Except perhaps in Karp’s argument, the “AI” mentioned breathlessly in the headlines here is not the large language model-driven type of AI that’s recently but almost assuredly simpler automated rules. That shouldn’t be so reassuring — if it works, it doesn’t need to be fancy. Once something is automated, the temptation is to enhance that automation over time. From the perspective of the warfighter, that improvement may be critical; for civilization, it will be worrisome, and it’s essential to develop shared guidelines wherever possible.
A press coalition forms around copyright
Publishers want billions, not millions, from AI (Semafor)
In the latest copyright law development, Barry Diller’s company IAC is organizing publishers to bring one of the largest challenges to date to AI companies training LLMs.
Now his company, IAC, and a handful of key publishers are close to formalizing a coalition that could lead a lawsuit as well as press for legislative action, people at those companies said. The group crucially includes the two industry pillars, The New York Times and News Corp., as well as Axel Springer.
Of note
Lindsey Graham and Elizabeth Warren: When It Comes to Big Tech, Enough Is Enough (Op-Ed) Two polar political opposites propose a new tech regulatory agency.
Researchers Poke Holes in Safety Controls of ChatGPT and Other Chatbots (NYT). Jailbreaks working in a new paper even on the latest models across companies.

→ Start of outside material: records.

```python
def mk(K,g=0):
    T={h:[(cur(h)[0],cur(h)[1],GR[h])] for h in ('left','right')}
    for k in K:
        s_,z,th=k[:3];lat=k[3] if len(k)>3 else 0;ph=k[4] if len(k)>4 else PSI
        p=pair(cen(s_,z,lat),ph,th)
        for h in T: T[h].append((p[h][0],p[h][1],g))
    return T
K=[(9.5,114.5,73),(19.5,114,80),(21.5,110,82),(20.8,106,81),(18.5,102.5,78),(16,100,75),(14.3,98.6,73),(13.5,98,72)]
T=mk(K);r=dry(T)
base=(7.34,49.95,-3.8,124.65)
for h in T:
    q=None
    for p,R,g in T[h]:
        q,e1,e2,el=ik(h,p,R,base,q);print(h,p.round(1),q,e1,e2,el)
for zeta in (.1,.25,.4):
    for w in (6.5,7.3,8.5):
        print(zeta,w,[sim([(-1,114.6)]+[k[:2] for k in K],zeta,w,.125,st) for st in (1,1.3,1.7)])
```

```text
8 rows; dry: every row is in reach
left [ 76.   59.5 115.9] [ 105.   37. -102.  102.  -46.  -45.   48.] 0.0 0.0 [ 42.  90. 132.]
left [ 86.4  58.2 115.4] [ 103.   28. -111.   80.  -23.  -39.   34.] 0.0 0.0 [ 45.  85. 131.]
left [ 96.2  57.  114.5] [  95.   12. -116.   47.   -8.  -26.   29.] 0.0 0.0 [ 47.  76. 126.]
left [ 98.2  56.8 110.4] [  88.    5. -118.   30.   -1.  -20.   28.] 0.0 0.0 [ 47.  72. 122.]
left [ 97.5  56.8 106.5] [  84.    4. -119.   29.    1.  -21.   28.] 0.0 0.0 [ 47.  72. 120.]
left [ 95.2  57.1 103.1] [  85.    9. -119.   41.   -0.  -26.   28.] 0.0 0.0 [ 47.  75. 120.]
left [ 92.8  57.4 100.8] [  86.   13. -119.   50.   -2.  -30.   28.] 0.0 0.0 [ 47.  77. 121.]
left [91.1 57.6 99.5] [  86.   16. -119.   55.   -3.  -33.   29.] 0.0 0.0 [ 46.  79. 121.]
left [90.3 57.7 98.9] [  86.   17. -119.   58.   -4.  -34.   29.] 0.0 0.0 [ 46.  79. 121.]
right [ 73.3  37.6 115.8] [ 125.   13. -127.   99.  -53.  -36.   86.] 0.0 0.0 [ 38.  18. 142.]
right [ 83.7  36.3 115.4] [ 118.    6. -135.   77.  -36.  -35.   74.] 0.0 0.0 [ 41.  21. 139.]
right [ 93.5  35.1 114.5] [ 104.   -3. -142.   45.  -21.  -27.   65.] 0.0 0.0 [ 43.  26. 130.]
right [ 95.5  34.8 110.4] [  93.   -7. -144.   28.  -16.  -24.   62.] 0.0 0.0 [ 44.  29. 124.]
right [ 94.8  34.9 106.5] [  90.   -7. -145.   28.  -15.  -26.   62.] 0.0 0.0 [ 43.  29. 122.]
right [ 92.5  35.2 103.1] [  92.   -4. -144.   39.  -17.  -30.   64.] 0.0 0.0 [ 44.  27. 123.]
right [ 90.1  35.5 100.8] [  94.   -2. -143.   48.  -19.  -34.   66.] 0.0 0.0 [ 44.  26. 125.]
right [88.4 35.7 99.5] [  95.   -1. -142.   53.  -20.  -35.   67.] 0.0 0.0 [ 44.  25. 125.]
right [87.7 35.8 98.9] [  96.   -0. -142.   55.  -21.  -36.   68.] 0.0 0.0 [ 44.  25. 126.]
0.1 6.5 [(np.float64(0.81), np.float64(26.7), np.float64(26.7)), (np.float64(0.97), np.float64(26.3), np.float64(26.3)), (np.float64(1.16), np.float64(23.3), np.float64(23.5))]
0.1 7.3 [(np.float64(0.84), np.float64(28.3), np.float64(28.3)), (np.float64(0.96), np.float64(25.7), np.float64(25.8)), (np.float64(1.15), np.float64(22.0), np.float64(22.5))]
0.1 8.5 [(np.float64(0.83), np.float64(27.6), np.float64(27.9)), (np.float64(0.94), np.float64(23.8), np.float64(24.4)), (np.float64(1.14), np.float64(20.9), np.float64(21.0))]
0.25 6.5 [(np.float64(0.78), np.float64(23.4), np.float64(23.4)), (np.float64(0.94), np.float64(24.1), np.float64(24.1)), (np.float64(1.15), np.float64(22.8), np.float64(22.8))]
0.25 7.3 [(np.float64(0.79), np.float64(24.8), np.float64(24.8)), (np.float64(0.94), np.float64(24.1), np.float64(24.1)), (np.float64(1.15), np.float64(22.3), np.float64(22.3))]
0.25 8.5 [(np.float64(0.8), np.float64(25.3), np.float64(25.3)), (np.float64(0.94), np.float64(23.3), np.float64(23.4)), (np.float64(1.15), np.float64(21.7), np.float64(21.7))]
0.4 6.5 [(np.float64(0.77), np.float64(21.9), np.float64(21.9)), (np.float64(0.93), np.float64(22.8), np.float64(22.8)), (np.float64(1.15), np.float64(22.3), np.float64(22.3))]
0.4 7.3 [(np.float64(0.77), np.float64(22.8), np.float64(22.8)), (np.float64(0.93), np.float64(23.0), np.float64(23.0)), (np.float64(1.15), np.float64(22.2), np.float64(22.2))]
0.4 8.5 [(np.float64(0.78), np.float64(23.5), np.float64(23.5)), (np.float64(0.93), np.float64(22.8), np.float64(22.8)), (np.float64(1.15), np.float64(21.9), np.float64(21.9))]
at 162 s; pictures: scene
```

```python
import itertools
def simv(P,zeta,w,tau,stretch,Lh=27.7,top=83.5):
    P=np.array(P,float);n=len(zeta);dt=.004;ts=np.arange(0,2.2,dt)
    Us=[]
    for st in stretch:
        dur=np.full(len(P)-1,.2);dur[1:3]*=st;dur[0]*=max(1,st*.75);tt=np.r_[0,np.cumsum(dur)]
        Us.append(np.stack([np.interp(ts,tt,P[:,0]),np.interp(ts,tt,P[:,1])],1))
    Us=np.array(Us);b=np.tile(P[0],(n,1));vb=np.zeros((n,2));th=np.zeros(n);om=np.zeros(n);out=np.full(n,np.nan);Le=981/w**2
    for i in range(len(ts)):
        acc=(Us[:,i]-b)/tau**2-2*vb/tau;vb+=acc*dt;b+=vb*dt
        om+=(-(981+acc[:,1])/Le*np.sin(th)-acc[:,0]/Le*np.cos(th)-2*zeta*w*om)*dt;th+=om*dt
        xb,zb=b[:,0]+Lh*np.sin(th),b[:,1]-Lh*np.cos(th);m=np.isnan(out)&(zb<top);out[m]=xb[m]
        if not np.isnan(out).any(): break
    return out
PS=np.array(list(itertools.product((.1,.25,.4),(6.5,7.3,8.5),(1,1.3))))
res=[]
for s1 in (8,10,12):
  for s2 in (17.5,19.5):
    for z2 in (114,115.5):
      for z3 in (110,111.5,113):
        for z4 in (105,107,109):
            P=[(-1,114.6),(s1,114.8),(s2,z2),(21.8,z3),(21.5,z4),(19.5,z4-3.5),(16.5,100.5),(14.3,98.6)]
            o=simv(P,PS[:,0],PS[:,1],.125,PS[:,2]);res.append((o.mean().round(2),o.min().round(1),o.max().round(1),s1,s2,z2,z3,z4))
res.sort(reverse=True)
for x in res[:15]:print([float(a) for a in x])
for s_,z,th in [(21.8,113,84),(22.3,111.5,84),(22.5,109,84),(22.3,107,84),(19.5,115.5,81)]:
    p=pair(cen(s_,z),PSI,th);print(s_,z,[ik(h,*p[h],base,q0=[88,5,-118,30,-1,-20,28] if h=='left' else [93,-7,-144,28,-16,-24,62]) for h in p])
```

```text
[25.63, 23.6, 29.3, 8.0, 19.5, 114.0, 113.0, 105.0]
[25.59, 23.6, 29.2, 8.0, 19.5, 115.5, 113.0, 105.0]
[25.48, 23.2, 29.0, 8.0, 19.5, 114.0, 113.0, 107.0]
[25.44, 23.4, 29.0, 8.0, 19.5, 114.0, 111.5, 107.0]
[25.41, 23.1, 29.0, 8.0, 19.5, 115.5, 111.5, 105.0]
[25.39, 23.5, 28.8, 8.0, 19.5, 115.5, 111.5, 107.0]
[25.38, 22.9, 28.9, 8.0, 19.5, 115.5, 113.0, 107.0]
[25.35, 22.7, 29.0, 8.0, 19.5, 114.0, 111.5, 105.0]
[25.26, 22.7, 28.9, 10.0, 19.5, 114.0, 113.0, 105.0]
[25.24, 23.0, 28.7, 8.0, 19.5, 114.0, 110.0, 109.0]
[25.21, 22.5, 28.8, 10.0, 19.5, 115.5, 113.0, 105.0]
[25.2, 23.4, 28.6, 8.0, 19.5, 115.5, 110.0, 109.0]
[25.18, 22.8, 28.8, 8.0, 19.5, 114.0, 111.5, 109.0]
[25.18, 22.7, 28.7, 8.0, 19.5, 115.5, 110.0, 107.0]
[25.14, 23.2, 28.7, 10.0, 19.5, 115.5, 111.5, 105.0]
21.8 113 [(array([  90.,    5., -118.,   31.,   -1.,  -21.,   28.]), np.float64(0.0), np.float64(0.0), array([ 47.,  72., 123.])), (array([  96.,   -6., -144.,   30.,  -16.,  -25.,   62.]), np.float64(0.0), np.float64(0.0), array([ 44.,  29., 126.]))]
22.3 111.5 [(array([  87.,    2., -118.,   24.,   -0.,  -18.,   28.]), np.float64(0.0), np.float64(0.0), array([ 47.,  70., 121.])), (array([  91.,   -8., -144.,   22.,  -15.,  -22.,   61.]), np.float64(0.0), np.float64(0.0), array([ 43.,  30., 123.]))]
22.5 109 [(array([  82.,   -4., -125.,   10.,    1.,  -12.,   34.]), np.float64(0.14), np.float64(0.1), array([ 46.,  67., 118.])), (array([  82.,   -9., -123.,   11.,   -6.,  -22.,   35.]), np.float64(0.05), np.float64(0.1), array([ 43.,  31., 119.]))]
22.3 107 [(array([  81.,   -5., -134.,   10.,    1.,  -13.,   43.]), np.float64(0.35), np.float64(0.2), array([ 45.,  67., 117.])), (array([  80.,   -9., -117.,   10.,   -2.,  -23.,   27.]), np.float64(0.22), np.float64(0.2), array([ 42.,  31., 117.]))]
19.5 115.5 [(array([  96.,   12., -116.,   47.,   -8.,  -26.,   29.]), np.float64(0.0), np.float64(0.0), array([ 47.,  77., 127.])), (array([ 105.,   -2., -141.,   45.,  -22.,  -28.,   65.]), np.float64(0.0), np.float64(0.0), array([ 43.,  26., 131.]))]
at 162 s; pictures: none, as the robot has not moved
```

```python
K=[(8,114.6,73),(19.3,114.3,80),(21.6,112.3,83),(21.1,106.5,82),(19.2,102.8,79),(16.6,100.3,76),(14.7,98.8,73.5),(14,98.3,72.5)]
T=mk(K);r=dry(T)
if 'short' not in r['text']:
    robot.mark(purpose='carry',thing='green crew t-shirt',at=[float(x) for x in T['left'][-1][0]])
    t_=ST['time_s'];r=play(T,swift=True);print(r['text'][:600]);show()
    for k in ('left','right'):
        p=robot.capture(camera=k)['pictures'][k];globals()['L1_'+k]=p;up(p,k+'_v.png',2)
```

ChatGPT creator pulls AI detection tool due to ‘low rate of accuracy’ (CNN) Even OpenAI can’t detect AI-generated content.
Dario Amodei interviewed on the Hard Fork podcast. An informative interview with the safety-focused CEO of Anthropic, who succinctly explains the nitty-gritty behind their “constitutional AI” approach.
How AI and deepfakes are changing politics (CBS News) Not a lot of new substance here, but a prominent placement.